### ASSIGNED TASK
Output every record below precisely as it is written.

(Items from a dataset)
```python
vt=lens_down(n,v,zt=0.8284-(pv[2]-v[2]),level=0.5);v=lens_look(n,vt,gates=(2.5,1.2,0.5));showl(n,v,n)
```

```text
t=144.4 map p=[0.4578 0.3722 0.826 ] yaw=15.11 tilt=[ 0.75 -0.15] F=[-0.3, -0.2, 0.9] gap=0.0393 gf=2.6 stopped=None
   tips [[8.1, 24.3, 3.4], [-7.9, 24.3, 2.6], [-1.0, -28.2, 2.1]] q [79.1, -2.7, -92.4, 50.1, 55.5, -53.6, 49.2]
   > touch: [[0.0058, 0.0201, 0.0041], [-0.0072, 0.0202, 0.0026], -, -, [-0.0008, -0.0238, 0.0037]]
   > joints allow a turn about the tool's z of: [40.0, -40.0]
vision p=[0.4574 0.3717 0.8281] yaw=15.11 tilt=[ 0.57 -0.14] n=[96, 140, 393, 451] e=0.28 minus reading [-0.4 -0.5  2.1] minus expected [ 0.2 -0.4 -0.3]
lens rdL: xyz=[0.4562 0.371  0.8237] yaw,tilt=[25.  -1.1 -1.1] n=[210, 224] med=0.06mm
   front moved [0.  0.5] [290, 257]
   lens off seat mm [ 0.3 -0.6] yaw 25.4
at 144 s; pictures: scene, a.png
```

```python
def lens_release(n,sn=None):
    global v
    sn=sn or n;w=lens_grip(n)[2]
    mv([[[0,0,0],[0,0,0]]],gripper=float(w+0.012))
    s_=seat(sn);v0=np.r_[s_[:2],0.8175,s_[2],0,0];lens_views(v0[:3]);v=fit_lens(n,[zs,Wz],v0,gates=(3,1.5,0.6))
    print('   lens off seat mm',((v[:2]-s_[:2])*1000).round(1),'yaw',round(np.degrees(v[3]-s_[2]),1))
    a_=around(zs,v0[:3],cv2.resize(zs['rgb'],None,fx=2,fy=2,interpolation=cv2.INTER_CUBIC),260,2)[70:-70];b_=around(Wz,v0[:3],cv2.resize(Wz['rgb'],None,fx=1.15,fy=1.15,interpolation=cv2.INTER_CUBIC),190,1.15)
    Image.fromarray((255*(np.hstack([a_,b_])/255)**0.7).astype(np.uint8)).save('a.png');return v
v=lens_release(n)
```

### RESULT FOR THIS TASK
```python
vt=lens_down(n,v,zt=0.8284-(pv[2]-v[2]),level=0.5);v=lens_look(n,vt,gates=(2.5,1.2,0.5));showl(n,v,n)
```

```text
t=144.4 map p=[0.4578 0.3722 0.826 ] yaw=15.11 tilt=[ 0.75 -0.15] F=[-0.3, -0.2, 0.9] gap=0.0393 gf=2.6 stopped=None
   tips [[8.1, 24.3, 3.4], [-7.9, 24.3, 2.6], [-1.0, -28.2, 2.1]] q [79.1, -2.7, -92.4, 50.1, 55.5, -53.6, 49.2]
   > touch: [[0.0058, 0.0201, 0.0041], [-0.0072, 0.0202, 0.0026], -, -, [-0.0008, -0.0238, 0.0037]]
   > joints allow a turn about the tool's z of: [40.0, -40.0]
vision p=[0.4574 0.3717 0.8281] yaw=15.11 tilt=[ 0.57 -0.14] n=[96, 140, 393, 451] e=0.28 minus reading [-0.4 -0.5  2.1] minus expected [ 0.2 -0.4 -0.3]
lens rdL: xyz=[0.4562 0.371  0.8237] yaw,tilt=[25.  -1.1 -1.1] n=[210, 224] med=0.06mm
   front moved [0.  0.5] [290, 257]
   lens off seat mm [ 0.3 -0.6] yaw 25.4
at 144 s; pictures: scene, a.png
```

```python
def lens_release(n,sn=None):
    global v
    sn=sn or n;w=lens_grip(n)[2]
    mv([[[0,0,0],[0,0,0]]],gripper=float(w+0.012))
    s_=seat(sn);v0=np.r_[s_[:2],0.8175,s_[2],0,0];lens_views(v0[:3]);v=fit_lens(n,[zs,Wz],v0,gates=(3,1.5,0.6))
    print('   lens off seat mm',((v[:2]-s_[:2])*1000).round(1),'yaw',round(np.degrees(v[3]-s_[2]),1))
    a_=around(zs,v0[:3],cv2.resize(zs['rgb'],None,fx=2,fy=2,interpolation=cv2.INTER_CUBIC),260,2)[70:-70];b_=around(Wz,v0[:3],cv2.resize(Wz['rgb'],None,fx=1.15,fy=1.15,interpolation=cv2.INTER_CUBIC),190,1.15)
    Image.fromarray((255*(np.hstack([a_,b_])/255)**0.7).astype(np.uint8)).save('a.png');return v
v=lens_release(n)
```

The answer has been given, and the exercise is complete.